Book Reviews, June 1966, June 1966

“Great Racing Drivers” (Edited by David Hodges. 175 pp. 11 3/16 x 8 1/4 in. (George Newnes Ltd., Tower House, Southampton Street, London, W.C.2 42s.)

With so many books about racing cars, great races, race circuits and so on, we have often wondered when the drivers, treated individually rather than as a collective subject for scientific analysis, or singly as in their various personal biographies, would appear.

This book fills the gap, or partially does so—I say only partially, for it is a cross-section of autobiographies of some of the great drivers down the years, from 1898 to 1961—but only a cross-section, because drivers of today are ignored and, indeed, the selection of “greats” includes only 29 drivers. Moreover, various specialist writers were commissioned to write about a driver or drivers of their fancy, so that hero-worship can be sensed where a dispassionate appraisal might have been more appropriate, and there is some inconsistency, inasmuch as treatment differs from author to author, and a driver’s outstanding victories are catalogued in some cases but not in all. Moreover, some chapters are superficial, one contains information afterwards questioned in a footnote, an American record is claimed as a L.S.R. when it was not recognised in Europe, and there are other inaccuracies.

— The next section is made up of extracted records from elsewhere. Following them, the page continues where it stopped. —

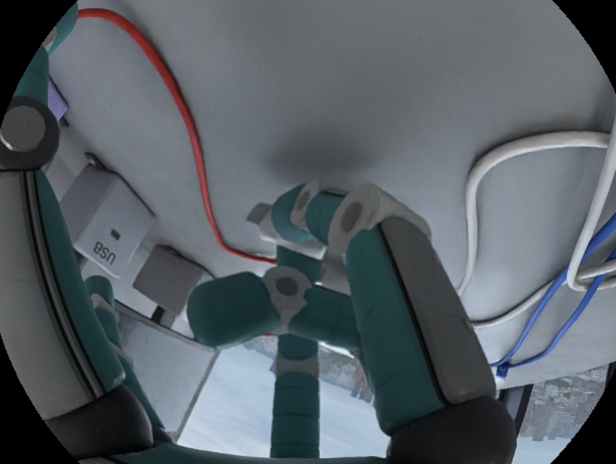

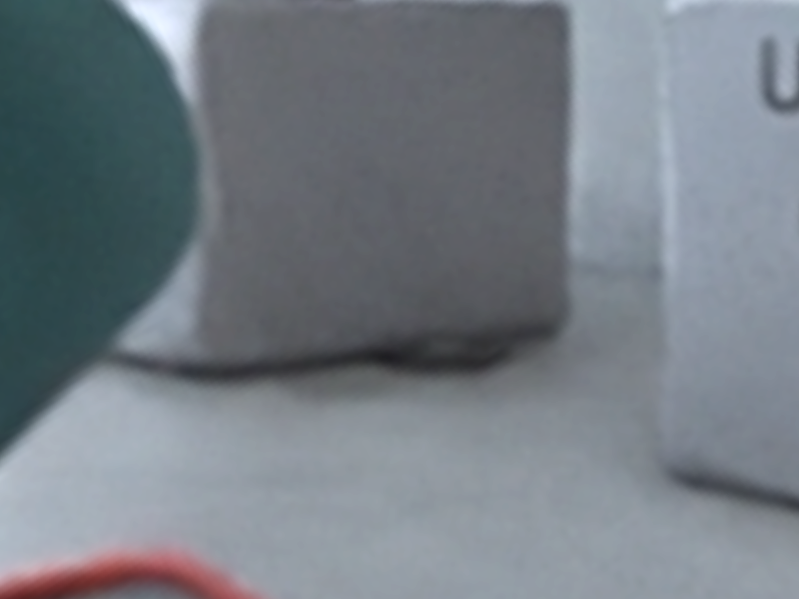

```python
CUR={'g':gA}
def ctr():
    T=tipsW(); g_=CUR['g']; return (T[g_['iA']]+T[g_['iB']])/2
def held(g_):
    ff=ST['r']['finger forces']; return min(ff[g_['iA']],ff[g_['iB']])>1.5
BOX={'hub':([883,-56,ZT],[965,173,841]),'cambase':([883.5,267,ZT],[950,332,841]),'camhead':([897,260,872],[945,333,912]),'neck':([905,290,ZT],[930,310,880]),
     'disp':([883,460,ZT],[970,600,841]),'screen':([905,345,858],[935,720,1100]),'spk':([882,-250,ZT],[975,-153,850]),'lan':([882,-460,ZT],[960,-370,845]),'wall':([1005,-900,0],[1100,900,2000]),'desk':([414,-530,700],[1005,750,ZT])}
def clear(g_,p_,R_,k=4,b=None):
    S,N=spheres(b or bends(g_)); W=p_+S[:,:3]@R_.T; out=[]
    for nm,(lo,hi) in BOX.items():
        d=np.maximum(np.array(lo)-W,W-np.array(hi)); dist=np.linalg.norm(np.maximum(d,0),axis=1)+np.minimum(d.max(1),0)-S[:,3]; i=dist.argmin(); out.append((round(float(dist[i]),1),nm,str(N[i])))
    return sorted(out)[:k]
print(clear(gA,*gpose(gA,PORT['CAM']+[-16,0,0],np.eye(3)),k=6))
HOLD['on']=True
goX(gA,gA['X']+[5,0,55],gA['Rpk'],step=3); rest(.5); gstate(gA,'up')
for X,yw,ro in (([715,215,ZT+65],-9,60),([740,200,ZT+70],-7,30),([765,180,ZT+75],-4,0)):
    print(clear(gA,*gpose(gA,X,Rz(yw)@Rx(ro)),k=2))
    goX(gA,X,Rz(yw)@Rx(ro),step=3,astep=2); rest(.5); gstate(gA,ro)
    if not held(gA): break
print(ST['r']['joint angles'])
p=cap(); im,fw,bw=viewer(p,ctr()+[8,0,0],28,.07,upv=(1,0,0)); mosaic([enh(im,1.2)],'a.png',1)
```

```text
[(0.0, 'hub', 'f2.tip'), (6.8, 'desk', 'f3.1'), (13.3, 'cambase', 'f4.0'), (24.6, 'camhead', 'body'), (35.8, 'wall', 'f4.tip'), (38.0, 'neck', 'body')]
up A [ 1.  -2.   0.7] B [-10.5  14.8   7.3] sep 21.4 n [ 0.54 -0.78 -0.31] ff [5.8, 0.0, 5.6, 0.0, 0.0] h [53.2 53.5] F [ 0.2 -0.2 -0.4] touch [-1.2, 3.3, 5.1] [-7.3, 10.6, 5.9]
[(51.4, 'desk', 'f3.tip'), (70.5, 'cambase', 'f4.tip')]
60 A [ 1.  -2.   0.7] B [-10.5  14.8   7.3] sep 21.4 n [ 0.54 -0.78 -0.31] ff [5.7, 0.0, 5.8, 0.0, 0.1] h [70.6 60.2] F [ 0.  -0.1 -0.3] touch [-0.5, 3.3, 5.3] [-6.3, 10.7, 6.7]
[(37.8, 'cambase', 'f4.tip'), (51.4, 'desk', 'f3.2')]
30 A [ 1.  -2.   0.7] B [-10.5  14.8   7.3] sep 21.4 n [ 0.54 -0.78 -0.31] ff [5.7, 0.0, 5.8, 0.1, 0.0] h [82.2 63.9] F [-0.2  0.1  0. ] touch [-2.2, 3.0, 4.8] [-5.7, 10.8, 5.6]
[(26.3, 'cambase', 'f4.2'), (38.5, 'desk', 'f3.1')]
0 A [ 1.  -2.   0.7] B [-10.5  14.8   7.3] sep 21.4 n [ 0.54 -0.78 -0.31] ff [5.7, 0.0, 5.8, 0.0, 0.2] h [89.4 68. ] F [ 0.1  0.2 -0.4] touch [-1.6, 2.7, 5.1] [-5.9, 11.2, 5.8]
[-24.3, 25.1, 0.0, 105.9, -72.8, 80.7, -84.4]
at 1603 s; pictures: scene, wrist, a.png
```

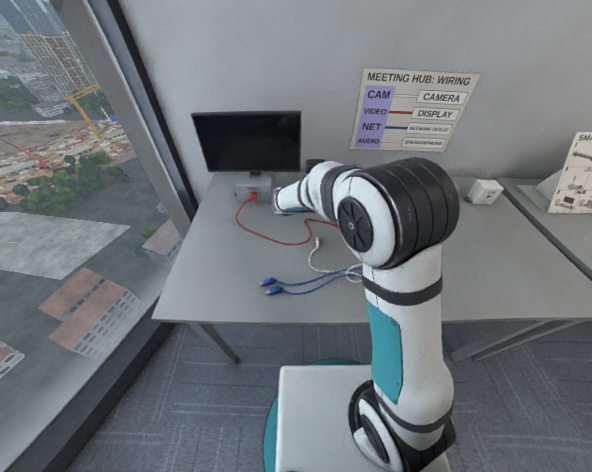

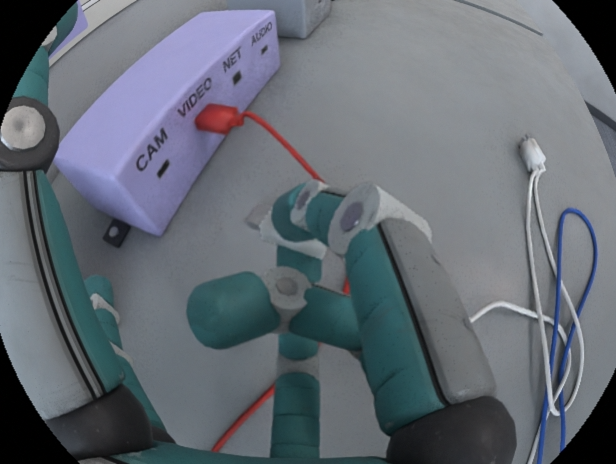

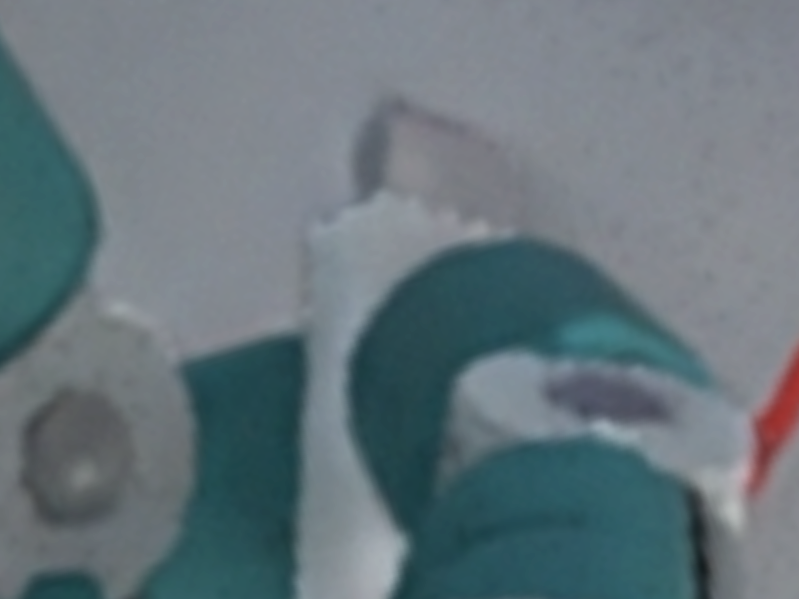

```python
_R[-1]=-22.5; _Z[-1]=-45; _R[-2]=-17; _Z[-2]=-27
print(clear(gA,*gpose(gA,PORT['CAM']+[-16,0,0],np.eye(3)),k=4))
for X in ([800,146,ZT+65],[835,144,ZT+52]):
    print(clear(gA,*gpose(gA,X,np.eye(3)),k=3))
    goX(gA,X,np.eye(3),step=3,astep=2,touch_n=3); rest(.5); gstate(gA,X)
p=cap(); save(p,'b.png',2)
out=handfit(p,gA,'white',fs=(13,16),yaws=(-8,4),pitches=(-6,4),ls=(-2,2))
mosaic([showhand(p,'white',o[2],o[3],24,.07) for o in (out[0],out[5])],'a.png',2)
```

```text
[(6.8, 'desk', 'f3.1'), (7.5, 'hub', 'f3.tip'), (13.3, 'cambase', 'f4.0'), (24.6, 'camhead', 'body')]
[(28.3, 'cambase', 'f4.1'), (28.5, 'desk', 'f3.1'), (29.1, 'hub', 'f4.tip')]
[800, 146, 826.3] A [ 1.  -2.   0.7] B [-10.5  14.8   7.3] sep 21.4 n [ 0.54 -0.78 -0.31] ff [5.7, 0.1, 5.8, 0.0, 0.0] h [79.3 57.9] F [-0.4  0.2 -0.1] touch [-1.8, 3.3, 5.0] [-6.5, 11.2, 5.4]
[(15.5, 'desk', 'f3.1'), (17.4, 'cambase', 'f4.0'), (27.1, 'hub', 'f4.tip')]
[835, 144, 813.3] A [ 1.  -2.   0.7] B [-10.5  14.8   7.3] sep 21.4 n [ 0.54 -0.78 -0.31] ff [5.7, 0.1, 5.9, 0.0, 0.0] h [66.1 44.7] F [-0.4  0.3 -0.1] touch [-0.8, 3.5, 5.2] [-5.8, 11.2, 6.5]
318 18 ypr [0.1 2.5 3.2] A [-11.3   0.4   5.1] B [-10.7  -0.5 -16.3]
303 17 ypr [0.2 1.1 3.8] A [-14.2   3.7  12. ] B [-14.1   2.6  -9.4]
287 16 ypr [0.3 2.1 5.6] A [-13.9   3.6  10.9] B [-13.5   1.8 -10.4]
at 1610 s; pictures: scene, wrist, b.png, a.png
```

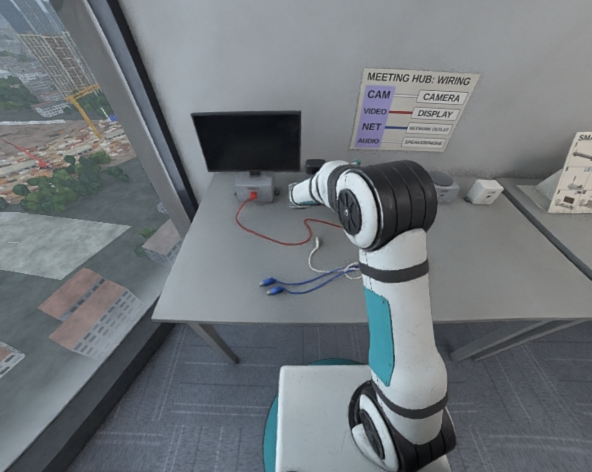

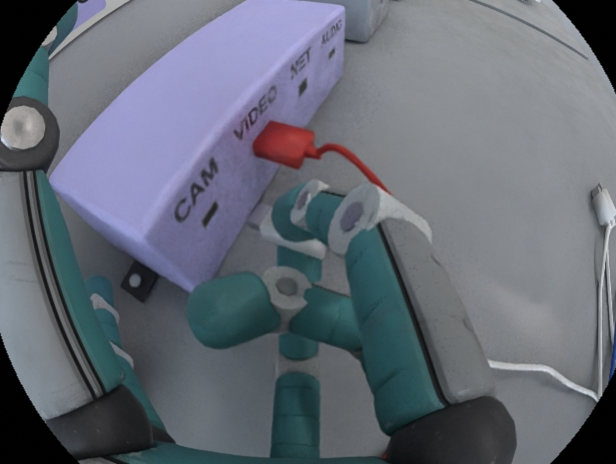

This is, then, a rather casual study of the top-rank racing drivers down the ages, written as different authorities saw and assessed them. Thus we have Ickx on Camille Jenatzy, W.F. Bradley writing about Felix Nazzaro, Robert Benoist and Louis Chiron, von Frankenberg dealing with Lautenachlager and Caracciola, Scott-Bailey giving his impression of the American Bruce-Brown, Kaufman telling us of another American, Ralph de Palma, S.C.H. Davis writing about Georges Boillot, the idol of France (it is interesting, in view of what has passed in these pages in recent months, that he gives Boillot’s dramatic retirement from the 1914 French Grand Prix as due to engine trouble), and Posthurnus bringing back to memory Segrave and Rosemeyer. They commissioned Gianni Canullieri to write of the Ascaris, Antonio and Alberto, Eason Gibson to promote his unquestionable champion Nuvolari, Walkerley to contribute chapters about Fagioli, Birkin and Etancelin, while there is Gianni Martin on Varzi, Seoniger on Stuck, Eves on Wimille, Gibson again, on Sommer, Boddy on Seaman, Editor Hodges on Lang, Bloemker on Wilbur Shaw, Lurani on Farina, Kirbus on Fangio, Philip Turner on Hawthorn, Gregor Grant on Collins and Jenkinson on Moss—so it comes out at less than Is. 6d. per driver.

There are also plenty of excellent pictures, each driver getting a full-page illustration as well as action shots; it is significant of the dearth of fresh illustrative material that the publishers proclaim proudly that some are now published for the first time. This is a Temple Press book published by George Newnes Ltd.—W.B.